Patrick Lagacé has published on his blog a new policy on the use of social media by journalists at La Presse and Cyberpresse.

Having such a policy is a really good idea and I wish more media organizations would develop their own (or adapt those used by other organizations) and have frank, constructive conversations with their staff about using social media as part of their jobs.

But while Lagacé describes his employer’s policy as “le gros bon sens”, I wonder how seriously it can be taken and how rigidly it can be enforced in real-life situations.

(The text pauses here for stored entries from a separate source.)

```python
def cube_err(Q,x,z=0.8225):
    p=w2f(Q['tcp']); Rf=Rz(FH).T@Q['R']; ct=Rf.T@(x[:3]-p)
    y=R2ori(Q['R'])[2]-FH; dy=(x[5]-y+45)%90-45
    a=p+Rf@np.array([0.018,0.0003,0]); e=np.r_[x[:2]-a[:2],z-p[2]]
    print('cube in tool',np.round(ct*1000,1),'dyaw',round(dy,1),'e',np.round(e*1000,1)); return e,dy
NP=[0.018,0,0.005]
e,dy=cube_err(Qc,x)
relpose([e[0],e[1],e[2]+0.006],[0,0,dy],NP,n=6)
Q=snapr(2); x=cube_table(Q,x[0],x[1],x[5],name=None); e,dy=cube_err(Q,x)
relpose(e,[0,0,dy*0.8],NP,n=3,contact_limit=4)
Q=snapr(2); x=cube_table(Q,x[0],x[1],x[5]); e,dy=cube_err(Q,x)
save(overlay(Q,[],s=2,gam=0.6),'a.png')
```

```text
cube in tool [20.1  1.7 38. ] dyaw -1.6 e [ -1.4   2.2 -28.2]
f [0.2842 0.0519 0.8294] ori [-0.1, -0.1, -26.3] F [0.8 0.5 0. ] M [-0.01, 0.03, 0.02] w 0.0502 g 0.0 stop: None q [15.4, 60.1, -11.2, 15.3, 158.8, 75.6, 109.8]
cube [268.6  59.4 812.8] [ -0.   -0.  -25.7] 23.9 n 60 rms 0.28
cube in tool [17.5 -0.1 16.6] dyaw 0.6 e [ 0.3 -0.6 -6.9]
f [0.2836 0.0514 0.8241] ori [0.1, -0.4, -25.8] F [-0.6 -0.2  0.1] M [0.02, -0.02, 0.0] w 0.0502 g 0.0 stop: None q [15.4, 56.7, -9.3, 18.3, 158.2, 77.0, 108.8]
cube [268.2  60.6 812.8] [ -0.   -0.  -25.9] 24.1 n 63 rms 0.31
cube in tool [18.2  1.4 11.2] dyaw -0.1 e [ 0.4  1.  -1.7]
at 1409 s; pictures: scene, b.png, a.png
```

Let’s explore it point by point:

  • Don’t republish (or “retweet”) unverified information. As Lagacé says, this is the “Pat Burns” clause, and it just makes sense. Some social media experts argue that journalists should republish unverified rumours and explain that they’re unverified, but I think even retweeting incorrect information can be damaging to your reputation. That said, how far should we take this rule? If a competitor has a major scoop, should it not be mentioned or even linked to on social media until the journalist has independently confirmed it? What about reports from so-called citizen journalists? Or celebrity gossip?
  • Journalists (except columnists and editorialists) should avoid publishing their political or religious opinions or taking sides in societal debates. I’m guessing this refers more to taking sides on, say, the euthanasia debate than the latest episode of Mad Men. I like the idea behind this, but I think journalists suppressing their opinions gives a false impression to news consumers that they have none. I’d rather have a journalist who expresses their point of view and keeps an open mind than one who keeps it bottled up and lets biases show up in print.
  • Journalists (except columnists and critics) should avoid giving their opinion on an event they’re covering. This one is more straight-forward. If you’re at a press conference given by Pierre-Karl Péladeau, don’t tweet “QUEBECOR SUCKS”. But would this mean, for example, that Fabrice de Pierrebourg couldn’t comment about politics?
  • Unless an agreement has been reached beforehand, journalists should report breaking news to Cyberpresse before publishing it through social media. This one bothers me a bit. Beat writers constantly have little bits of news that they publish on Twitter. Waiting for Cyberpresse editors to create a story and publish it online can waste valuable minutes and give competitors a speed advantage (looking at Cyberpresse’s Twitter feed, I don’t see a single breaking news tweet over the past two weeks that doesn’t link to an already-published story). Besides, why encourage people to follow journalists if you don’t want them to publish important news? I can understand wanting to make sure breaking news is on Cyberpresse’s website as soon as possible, but I think both should try to publish information as fast as possible, without one waiting for the other.
  • Journalists should indicate in social media profiles their employment for La Presse. Agreed. It’s something a bunch of people forget to do, but it’s important for the sake of disclosure. (Of course, context is everything – I’d expect this information on a beat writer’s Twitter account, but is it necessary for an online dating site?)
  • Profile pictures should be “professional” and not carry any campaign material (like those “twibbons”). I’m not entirely sure what “professional” means (no party pictures on Facebook, or just no pictures of drunken debauchery?), but it makes sense, provided the profile on the social media site is being used in a professional context. As for the “twibbons” (those little flags in the corner of profile pictures that show support for a cause, whether it’s supporting Haiti or bringing the Nordiques to Quebec), I’ve seen quite a few on journalist profile pictures and I wonder if a blanket ban is realistic here.
  • Journalists should inform their employer in writing if they have a personal blog outside of Cyberpresse. Having it in writing seems a bit much, but ok. But does this include, say, a LiveJournal account that’s restricted to friends? Does it include anonymous blogs? (Can you be disciplined if they find out you run an anonymous blog and didn’t tell them about it?)
  • Journalists should avoid publishing photos, videos or commentaries about meetings or other private events at the office. This sort of goes to one of the rules that many people overlook but is one of the most important: Don’t publish information meant for internal use only. Sometimes it can be something that seems innocent but turns out to be damaging, like inadvertently disclosing a colleague’s secret source or tweeting about office gossip. It may seem odd that media organizations would want to be anything but fully transparent (and I certainly believe in having as much transparency as possible), but there are things that are kept from the public for good reason.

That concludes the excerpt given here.